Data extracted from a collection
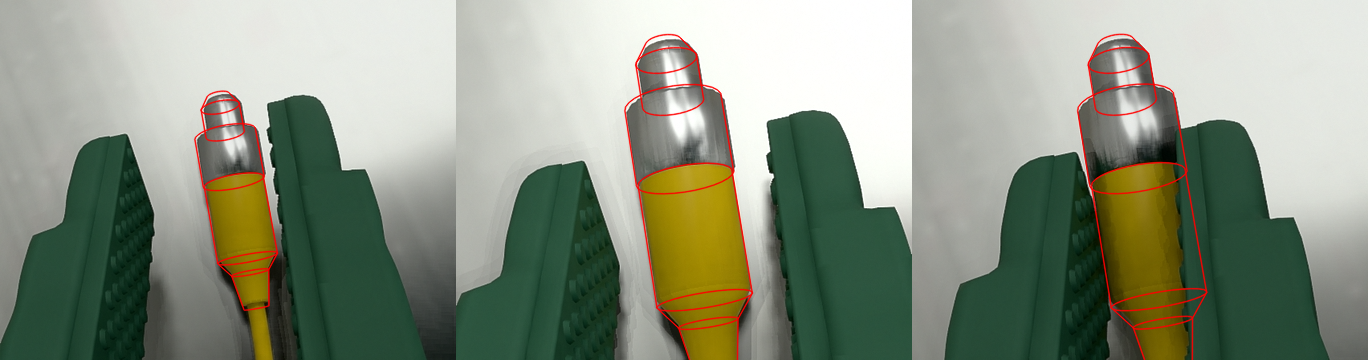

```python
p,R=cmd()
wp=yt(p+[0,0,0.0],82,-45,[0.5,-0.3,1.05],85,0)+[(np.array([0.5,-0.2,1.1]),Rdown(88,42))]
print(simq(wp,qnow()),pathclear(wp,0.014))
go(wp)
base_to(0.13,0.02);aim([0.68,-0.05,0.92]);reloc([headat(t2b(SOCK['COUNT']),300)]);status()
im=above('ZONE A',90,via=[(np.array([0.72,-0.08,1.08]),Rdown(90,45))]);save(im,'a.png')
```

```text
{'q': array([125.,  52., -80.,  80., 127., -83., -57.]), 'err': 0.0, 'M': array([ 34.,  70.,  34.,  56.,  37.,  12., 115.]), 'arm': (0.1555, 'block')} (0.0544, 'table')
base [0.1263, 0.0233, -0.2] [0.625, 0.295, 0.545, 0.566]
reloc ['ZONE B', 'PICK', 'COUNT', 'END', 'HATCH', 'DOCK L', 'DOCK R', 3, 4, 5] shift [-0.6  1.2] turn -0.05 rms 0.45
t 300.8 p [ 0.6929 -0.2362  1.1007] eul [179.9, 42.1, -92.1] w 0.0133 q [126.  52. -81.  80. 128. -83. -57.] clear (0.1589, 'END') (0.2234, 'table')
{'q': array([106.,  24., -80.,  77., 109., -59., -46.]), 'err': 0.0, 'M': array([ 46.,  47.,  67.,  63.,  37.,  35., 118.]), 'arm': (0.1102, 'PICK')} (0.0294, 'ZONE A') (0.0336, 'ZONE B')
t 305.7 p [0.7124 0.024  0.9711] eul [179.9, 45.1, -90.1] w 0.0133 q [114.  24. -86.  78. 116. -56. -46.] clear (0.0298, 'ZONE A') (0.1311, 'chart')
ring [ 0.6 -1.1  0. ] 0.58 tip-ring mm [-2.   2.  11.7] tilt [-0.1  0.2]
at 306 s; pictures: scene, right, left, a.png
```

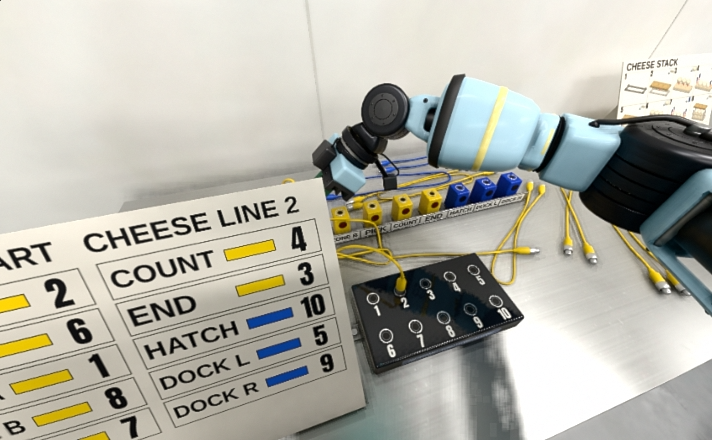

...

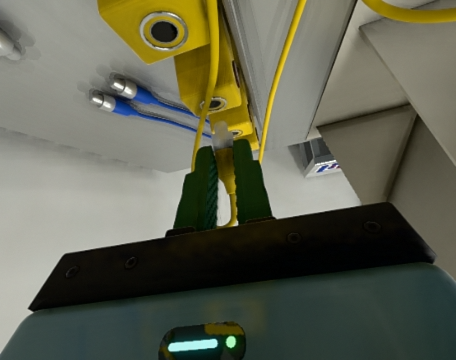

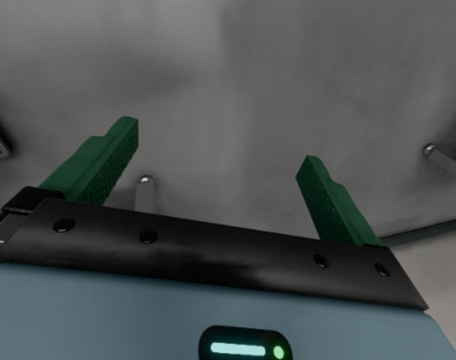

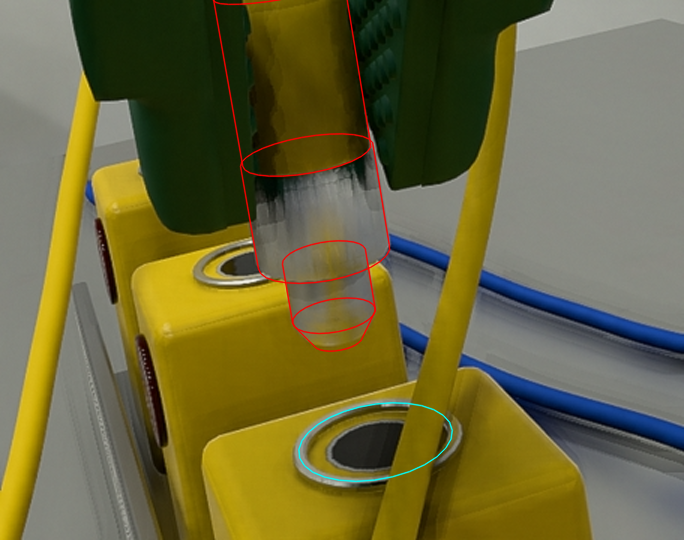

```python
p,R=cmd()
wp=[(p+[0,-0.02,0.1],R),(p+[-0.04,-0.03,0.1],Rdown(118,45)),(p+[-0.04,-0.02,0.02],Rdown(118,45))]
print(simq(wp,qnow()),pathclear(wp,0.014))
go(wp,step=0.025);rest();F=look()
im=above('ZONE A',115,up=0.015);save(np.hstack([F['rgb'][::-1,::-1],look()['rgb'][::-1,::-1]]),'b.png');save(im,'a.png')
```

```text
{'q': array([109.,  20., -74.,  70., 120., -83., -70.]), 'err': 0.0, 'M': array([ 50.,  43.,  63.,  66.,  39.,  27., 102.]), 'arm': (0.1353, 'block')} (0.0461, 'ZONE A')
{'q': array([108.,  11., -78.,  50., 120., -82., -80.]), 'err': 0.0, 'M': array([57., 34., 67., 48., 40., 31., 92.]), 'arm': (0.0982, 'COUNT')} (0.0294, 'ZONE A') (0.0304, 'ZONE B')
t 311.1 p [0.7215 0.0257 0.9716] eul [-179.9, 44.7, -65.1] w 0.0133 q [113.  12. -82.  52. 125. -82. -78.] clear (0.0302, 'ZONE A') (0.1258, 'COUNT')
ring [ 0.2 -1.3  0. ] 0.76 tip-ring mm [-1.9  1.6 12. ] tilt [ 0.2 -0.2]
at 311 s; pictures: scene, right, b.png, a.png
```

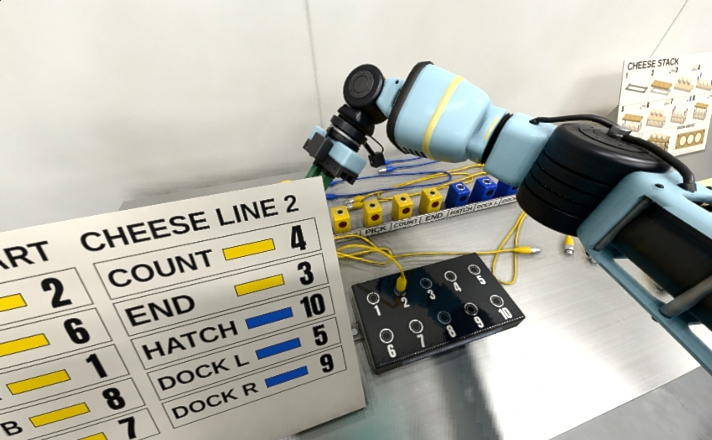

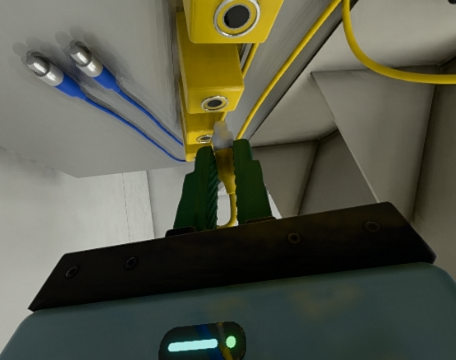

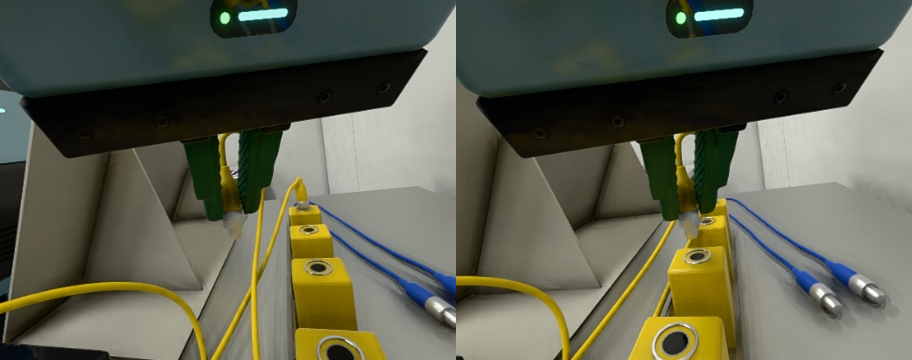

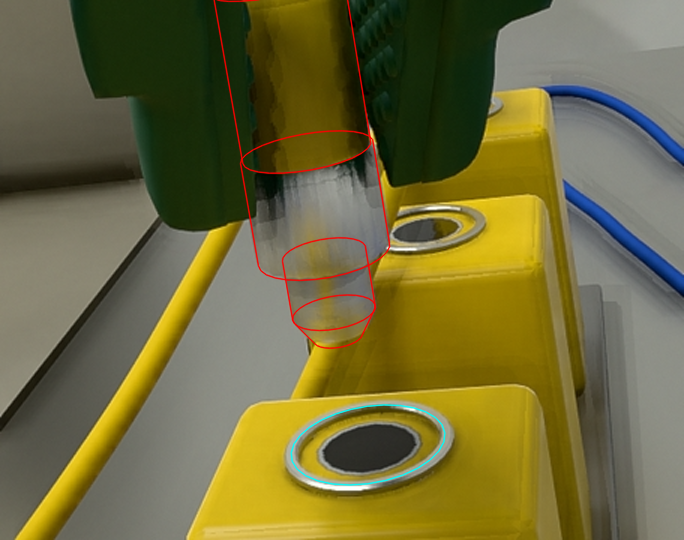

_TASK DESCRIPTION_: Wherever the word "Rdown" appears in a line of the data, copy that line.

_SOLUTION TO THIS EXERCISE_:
wp=yt(p+[0,0,0.0],82,-45,[0.5,-0.3,1.05],85,0)+[(np.array([0.5,-0.2,1.1]),Rdown(88,42))]
im=above('ZONE A',90,via=[(np.array([0.72,-0.08,1.08]),Rdown(90,45))]);save(im,'a.png')
wp=[(p+[0,-0.02,0.1],R),(p+[-0.04,-0.03,0.1],Rdown(118,45)),(p+[-0.04,-0.02,0.02],Rdown(118,45))]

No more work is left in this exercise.